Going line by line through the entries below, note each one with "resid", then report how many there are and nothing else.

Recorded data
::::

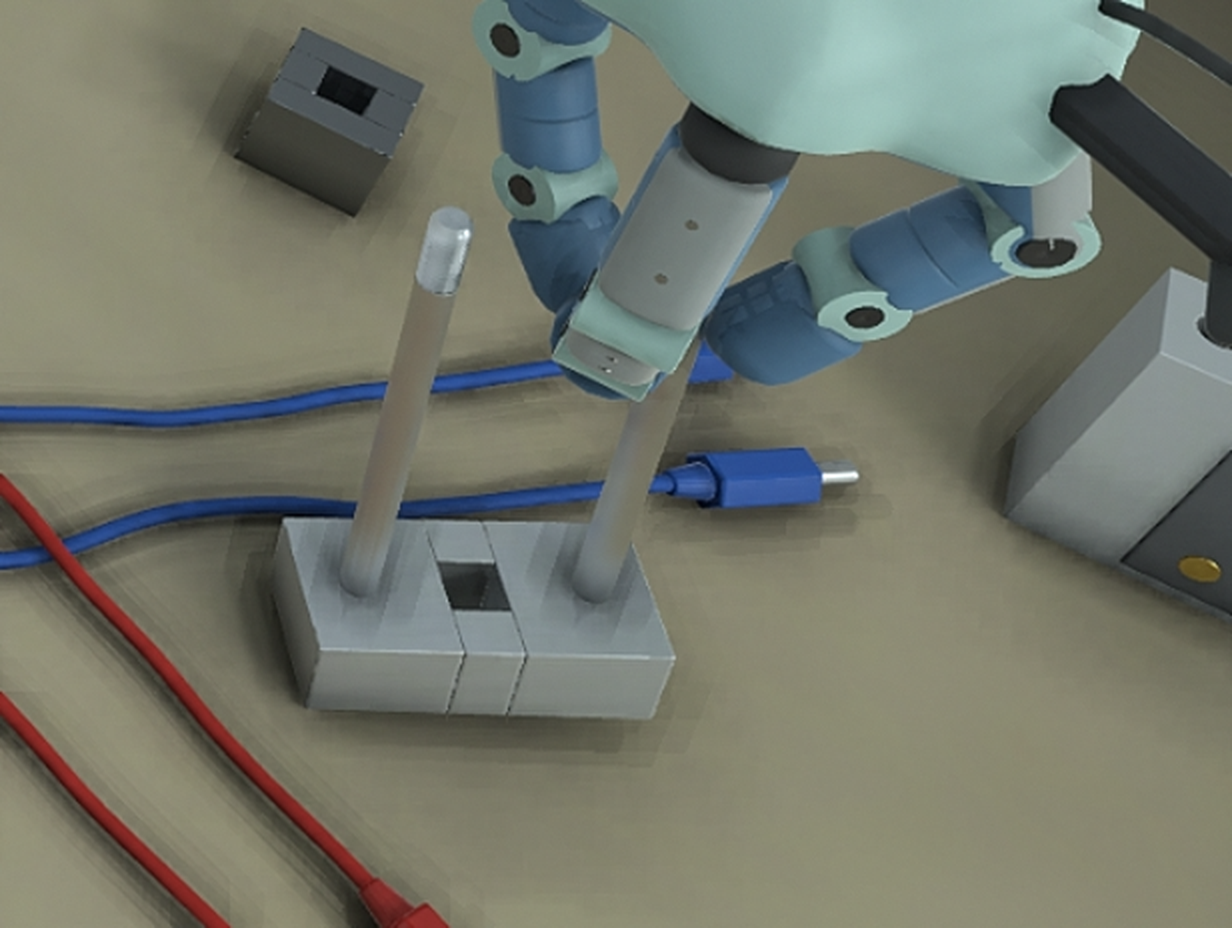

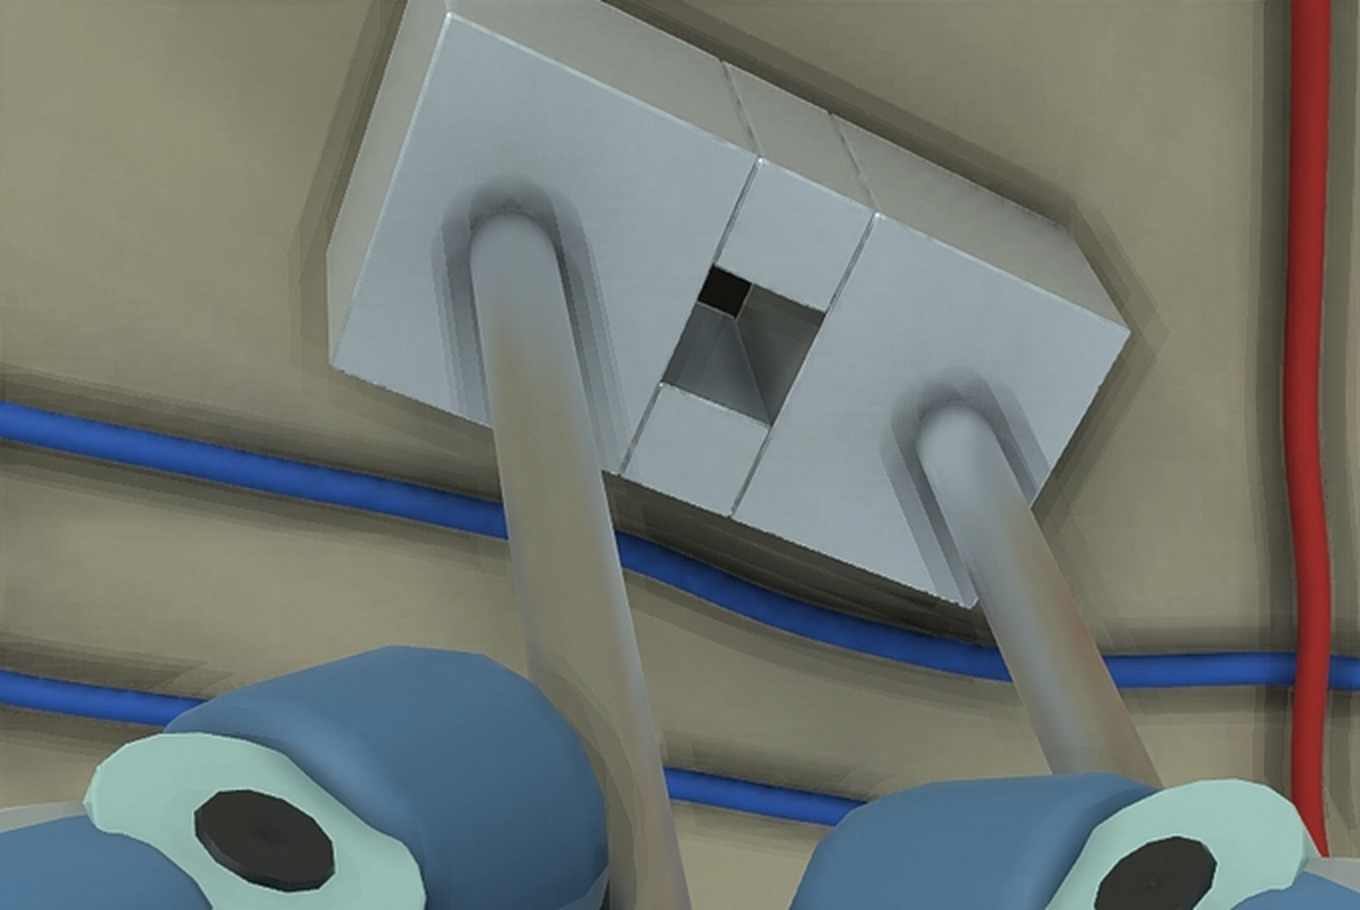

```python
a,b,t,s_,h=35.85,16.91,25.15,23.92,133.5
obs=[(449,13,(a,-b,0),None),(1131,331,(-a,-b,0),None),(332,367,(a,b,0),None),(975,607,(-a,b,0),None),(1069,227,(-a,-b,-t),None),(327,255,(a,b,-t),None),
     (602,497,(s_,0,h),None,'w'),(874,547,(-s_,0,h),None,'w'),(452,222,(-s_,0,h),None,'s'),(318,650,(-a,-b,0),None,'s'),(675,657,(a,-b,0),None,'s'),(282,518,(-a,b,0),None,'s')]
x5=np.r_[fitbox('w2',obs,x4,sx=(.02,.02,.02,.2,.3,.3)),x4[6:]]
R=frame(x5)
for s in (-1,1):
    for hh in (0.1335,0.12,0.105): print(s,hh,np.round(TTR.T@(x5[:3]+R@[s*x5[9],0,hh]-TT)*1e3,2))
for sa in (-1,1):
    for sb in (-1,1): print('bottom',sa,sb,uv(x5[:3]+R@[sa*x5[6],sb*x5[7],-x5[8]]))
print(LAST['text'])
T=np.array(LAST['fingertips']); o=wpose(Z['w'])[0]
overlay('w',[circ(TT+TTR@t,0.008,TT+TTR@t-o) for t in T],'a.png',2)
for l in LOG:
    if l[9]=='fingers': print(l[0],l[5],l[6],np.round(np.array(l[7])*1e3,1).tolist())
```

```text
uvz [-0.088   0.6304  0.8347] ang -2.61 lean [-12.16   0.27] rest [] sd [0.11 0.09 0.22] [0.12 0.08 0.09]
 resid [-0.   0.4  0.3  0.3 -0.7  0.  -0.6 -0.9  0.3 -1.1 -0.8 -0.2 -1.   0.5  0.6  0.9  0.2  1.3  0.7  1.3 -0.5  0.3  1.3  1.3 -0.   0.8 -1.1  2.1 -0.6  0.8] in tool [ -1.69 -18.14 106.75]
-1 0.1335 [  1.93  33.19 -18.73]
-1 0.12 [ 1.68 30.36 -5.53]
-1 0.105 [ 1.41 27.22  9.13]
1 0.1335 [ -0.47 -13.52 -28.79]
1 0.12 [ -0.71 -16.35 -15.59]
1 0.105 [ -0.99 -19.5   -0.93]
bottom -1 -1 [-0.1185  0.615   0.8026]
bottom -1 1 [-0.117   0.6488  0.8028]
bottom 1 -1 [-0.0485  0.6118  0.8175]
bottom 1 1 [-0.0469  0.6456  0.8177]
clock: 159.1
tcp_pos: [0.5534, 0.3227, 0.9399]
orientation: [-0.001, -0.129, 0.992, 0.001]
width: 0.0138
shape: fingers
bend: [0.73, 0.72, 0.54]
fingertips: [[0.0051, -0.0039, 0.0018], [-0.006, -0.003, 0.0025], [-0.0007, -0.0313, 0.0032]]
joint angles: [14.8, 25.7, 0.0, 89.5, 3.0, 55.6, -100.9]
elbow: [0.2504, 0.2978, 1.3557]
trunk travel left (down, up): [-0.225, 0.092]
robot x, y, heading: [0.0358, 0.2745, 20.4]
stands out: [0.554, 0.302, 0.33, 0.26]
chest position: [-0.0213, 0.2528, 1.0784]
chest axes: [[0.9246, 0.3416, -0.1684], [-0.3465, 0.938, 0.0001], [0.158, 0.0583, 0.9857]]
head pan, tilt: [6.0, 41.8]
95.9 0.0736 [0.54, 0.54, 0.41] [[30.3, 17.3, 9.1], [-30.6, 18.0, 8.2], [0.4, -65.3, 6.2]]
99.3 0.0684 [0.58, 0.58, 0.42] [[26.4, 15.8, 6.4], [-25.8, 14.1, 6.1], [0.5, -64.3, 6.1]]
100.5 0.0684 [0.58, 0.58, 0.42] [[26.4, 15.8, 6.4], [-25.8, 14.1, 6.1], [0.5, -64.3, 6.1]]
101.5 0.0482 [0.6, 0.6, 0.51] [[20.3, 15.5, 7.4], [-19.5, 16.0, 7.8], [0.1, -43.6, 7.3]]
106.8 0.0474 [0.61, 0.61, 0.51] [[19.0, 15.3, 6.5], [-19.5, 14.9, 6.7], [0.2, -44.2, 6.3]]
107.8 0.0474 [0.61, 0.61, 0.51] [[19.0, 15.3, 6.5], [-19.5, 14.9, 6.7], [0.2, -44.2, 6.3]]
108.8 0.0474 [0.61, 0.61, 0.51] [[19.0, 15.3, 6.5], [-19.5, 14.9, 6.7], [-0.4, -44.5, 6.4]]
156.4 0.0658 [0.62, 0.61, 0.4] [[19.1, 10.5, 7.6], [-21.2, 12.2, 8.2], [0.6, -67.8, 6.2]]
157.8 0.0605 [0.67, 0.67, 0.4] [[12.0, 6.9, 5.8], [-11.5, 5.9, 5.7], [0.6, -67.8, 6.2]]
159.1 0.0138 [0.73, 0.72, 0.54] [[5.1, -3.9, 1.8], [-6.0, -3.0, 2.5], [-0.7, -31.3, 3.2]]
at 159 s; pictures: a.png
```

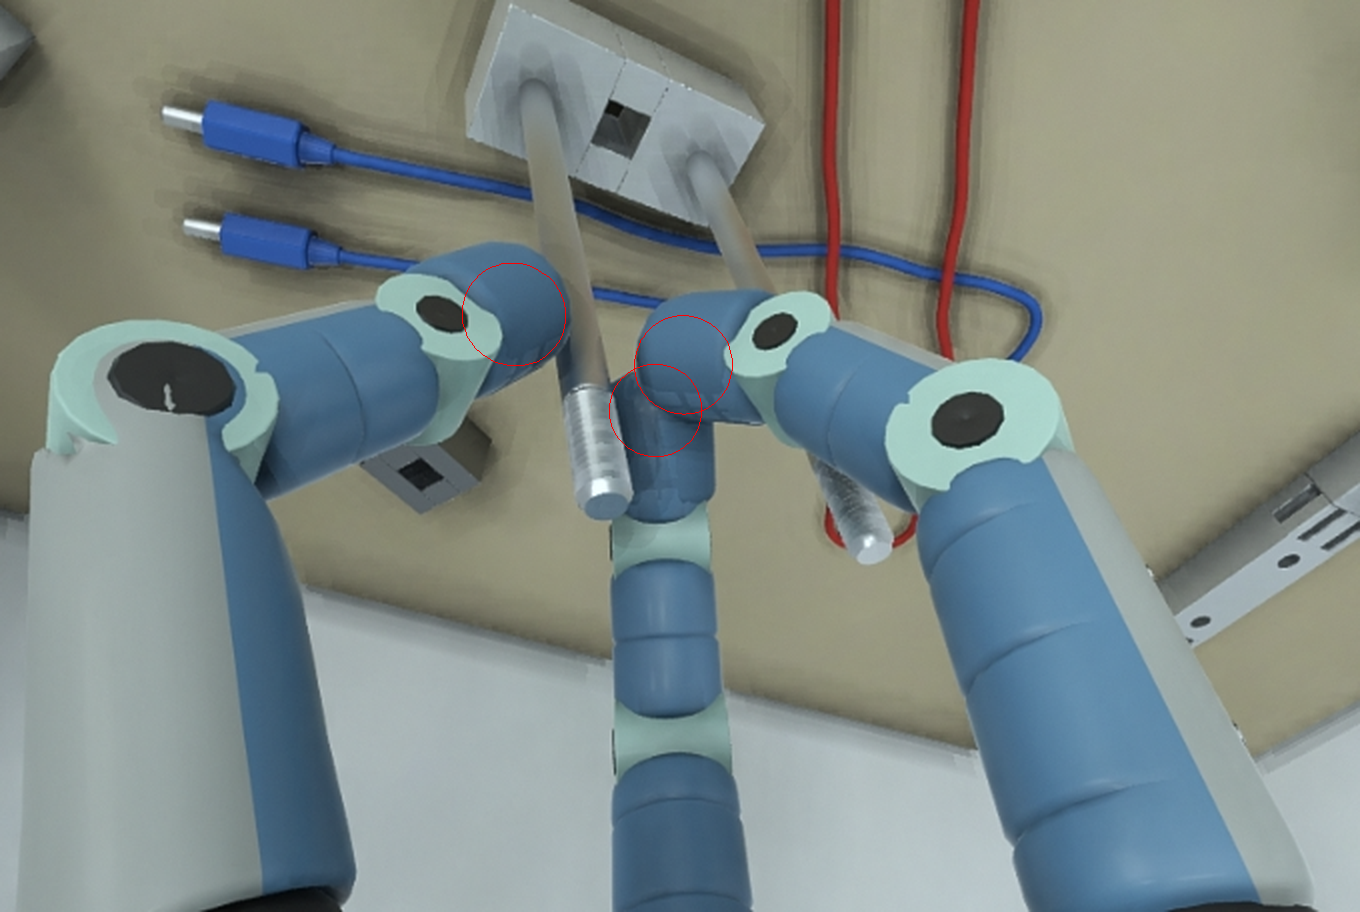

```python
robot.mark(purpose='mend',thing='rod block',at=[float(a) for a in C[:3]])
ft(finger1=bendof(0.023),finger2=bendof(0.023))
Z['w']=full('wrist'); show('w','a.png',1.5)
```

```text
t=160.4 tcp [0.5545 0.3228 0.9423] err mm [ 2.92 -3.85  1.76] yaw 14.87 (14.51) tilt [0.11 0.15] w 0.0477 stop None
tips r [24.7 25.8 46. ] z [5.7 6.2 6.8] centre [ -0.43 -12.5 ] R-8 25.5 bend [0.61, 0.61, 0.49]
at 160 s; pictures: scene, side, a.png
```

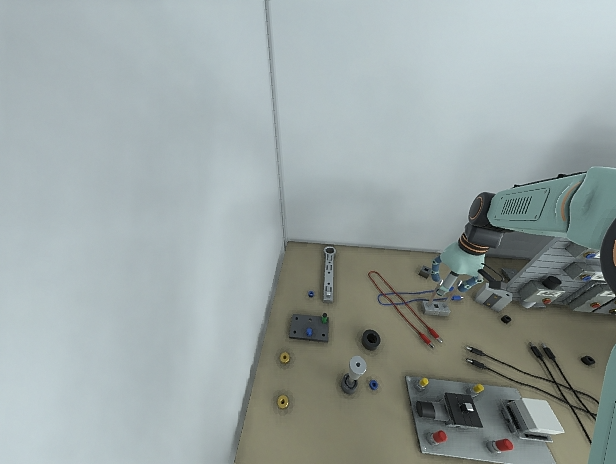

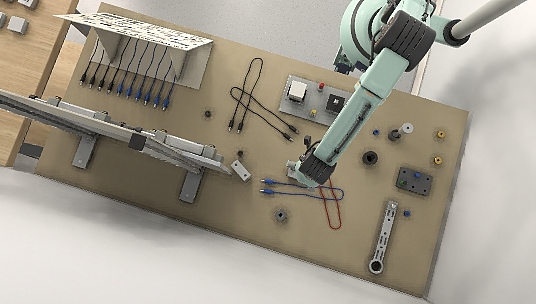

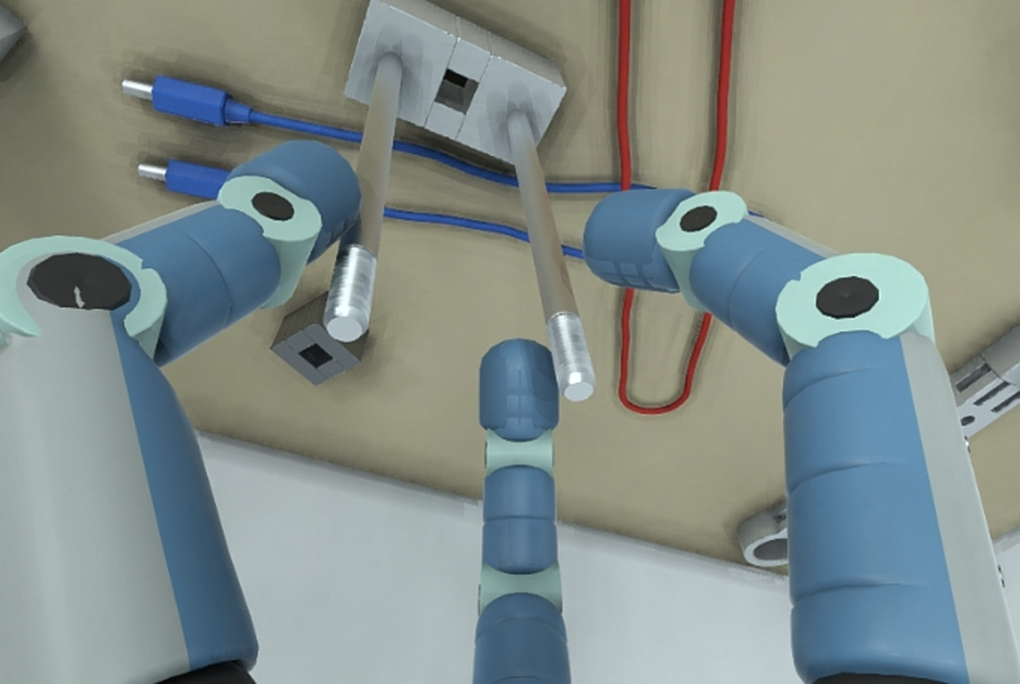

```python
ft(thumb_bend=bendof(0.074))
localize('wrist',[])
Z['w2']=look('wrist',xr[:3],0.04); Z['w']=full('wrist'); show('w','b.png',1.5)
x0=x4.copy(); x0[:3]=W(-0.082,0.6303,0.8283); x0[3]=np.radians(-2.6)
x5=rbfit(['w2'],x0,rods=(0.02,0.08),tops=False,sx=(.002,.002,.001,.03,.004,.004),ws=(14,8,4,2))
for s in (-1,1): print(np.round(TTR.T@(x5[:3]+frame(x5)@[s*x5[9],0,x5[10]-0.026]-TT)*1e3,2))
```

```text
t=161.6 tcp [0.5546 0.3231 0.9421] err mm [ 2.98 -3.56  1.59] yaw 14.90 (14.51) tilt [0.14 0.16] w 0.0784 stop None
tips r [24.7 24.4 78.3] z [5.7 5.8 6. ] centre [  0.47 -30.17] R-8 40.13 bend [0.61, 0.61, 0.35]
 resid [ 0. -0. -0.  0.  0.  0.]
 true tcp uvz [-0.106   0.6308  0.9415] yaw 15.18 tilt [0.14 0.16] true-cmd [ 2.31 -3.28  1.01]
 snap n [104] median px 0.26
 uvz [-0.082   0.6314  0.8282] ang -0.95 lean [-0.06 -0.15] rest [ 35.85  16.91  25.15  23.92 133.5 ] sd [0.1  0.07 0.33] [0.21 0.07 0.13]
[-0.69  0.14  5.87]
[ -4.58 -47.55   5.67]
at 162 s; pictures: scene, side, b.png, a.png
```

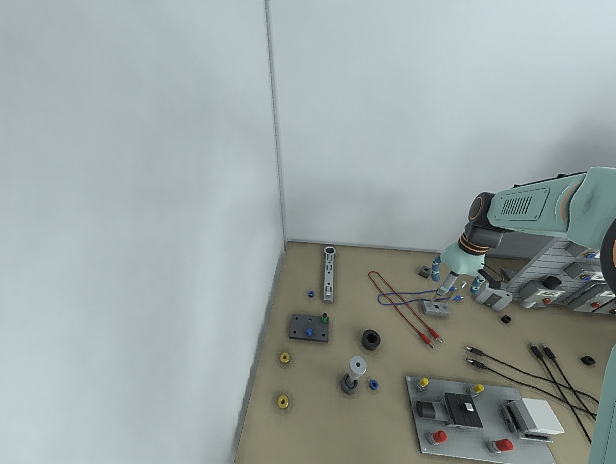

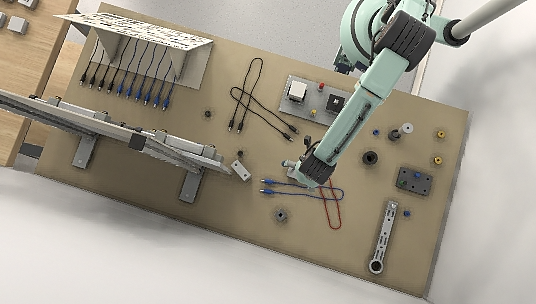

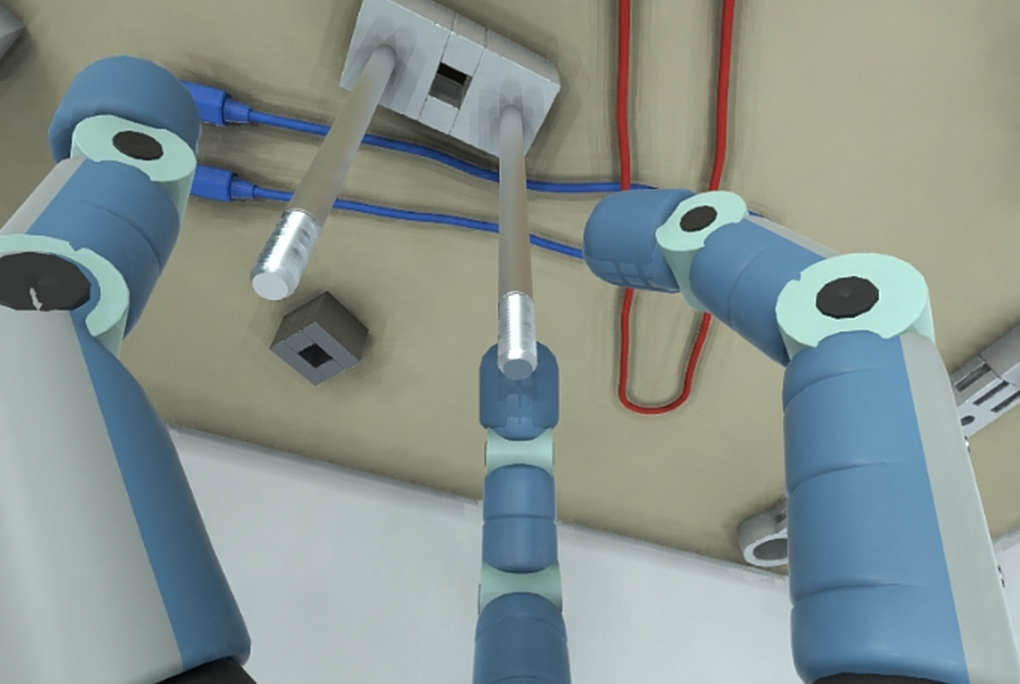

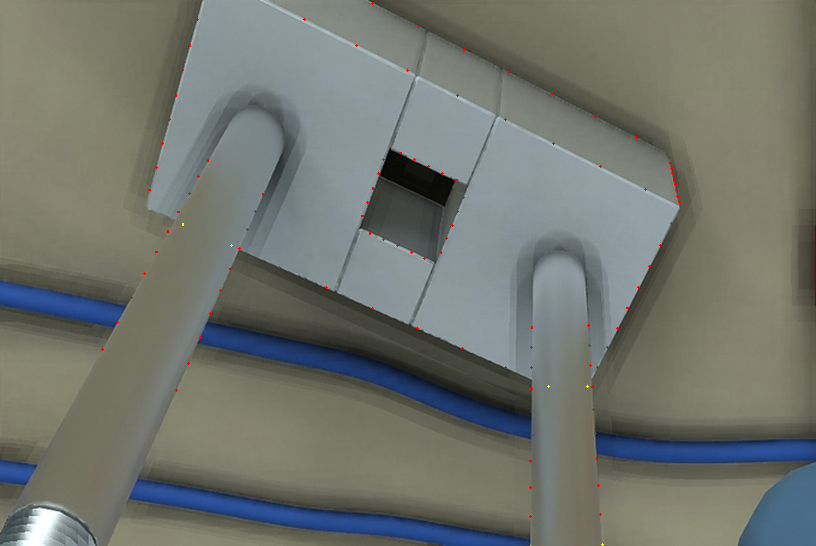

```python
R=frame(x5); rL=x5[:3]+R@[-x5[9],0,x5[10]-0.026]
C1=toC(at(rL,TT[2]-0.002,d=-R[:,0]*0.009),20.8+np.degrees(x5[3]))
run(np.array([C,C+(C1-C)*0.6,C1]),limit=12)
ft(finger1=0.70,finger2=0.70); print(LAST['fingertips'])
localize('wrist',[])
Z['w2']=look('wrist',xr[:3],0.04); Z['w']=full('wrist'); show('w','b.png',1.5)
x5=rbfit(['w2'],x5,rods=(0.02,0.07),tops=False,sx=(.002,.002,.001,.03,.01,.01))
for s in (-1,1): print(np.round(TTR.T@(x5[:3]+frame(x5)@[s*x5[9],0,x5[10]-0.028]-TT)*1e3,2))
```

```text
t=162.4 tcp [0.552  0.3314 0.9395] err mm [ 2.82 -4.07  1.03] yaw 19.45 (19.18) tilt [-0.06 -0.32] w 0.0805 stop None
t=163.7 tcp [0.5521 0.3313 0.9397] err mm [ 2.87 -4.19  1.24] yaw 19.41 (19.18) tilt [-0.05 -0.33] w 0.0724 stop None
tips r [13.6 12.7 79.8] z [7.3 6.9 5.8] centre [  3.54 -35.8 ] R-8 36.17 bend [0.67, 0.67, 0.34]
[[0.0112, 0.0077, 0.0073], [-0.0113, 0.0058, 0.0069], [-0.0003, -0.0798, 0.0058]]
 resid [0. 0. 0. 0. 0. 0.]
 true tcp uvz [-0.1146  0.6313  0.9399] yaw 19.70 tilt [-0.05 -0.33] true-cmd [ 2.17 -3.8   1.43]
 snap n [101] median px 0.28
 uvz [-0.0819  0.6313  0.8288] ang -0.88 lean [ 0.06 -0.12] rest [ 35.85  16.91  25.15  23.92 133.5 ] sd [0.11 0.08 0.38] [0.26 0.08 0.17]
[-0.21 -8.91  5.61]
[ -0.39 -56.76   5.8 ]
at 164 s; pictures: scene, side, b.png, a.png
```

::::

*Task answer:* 3